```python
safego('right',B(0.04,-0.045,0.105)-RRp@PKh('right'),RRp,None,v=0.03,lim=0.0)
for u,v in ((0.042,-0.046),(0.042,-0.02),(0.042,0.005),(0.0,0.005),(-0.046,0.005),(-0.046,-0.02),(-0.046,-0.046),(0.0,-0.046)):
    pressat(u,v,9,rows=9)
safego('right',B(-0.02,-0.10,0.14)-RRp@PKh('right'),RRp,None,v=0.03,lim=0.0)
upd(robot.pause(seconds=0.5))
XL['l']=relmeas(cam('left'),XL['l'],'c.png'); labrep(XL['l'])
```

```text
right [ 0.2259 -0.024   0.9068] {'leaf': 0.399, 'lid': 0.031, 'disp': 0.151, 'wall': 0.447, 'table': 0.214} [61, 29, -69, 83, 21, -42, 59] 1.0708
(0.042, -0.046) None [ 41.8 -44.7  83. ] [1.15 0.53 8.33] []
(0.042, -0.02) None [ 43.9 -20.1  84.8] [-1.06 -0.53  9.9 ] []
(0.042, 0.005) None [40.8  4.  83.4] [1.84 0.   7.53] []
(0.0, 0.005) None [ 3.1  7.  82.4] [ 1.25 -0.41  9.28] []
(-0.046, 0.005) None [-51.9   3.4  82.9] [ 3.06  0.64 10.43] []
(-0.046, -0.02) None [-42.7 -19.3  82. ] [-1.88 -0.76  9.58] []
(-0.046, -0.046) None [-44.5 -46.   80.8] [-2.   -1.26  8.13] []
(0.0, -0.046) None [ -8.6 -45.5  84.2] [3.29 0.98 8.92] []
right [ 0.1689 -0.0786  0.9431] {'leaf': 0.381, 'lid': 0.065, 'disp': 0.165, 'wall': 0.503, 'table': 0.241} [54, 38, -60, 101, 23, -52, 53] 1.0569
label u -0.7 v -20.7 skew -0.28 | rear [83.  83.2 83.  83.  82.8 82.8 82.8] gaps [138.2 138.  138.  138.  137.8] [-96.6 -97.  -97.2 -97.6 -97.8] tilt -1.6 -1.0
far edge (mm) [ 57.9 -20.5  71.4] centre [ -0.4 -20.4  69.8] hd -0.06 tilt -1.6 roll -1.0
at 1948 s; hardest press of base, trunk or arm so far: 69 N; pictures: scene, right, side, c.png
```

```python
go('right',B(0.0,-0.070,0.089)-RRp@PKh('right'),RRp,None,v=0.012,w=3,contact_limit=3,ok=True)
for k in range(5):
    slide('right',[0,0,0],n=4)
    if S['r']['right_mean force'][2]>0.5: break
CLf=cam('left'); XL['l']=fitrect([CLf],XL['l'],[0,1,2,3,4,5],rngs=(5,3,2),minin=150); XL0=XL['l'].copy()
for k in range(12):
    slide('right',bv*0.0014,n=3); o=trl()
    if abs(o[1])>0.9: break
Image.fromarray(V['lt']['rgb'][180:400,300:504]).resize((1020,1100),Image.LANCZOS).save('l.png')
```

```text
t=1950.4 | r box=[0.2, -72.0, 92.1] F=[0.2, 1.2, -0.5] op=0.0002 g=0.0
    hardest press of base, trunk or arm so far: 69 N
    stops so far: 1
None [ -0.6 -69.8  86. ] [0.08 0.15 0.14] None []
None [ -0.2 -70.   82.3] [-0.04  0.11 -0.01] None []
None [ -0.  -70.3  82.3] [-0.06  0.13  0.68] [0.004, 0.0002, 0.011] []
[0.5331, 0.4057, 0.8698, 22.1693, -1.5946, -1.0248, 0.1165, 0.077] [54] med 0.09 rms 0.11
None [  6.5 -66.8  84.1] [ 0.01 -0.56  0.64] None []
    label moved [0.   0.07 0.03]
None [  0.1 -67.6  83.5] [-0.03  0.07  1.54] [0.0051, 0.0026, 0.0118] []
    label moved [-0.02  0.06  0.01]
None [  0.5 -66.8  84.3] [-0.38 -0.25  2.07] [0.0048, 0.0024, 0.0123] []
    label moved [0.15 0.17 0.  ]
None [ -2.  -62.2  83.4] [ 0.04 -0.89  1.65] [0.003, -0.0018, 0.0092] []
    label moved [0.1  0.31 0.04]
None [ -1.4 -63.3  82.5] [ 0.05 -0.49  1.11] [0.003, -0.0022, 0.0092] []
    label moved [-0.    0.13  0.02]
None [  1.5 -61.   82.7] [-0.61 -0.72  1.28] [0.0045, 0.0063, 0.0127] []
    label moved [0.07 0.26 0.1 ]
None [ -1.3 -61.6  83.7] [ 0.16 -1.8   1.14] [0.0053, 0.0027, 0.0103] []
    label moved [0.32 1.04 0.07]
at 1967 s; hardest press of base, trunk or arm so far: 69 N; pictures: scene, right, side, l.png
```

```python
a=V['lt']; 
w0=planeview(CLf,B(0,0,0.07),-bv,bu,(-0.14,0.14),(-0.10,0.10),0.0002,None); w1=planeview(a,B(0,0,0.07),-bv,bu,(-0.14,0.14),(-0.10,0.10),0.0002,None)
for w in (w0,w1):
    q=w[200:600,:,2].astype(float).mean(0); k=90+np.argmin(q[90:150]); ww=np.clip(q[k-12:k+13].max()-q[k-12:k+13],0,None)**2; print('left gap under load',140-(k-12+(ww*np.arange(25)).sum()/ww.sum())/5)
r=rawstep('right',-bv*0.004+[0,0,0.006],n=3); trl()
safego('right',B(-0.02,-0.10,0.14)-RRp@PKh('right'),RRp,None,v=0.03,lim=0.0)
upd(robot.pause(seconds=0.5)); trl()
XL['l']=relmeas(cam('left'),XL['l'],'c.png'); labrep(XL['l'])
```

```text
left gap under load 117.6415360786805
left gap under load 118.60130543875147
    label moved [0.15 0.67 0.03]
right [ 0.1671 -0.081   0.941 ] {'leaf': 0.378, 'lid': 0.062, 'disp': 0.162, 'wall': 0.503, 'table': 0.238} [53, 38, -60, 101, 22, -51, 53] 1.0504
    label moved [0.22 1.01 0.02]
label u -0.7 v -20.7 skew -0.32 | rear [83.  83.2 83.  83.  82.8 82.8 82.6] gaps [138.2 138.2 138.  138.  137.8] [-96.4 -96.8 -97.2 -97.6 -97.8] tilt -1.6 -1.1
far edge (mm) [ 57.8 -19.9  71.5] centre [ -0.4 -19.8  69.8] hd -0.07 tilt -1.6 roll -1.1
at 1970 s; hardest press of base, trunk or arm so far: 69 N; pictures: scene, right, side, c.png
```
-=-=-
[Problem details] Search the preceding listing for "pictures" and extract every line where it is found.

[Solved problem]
at 1948 s; hardest press of base, trunk or arm so far: 69 N; pictures: scene, right, side, c.png
at 1967 s; hardest press of base, trunk or arm so far: 69 N; pictures: scene, right, side, l.png
at 1970 s; hardest press of base, trunk or arm so far: 69 N; pictures: scene, right, side, c.png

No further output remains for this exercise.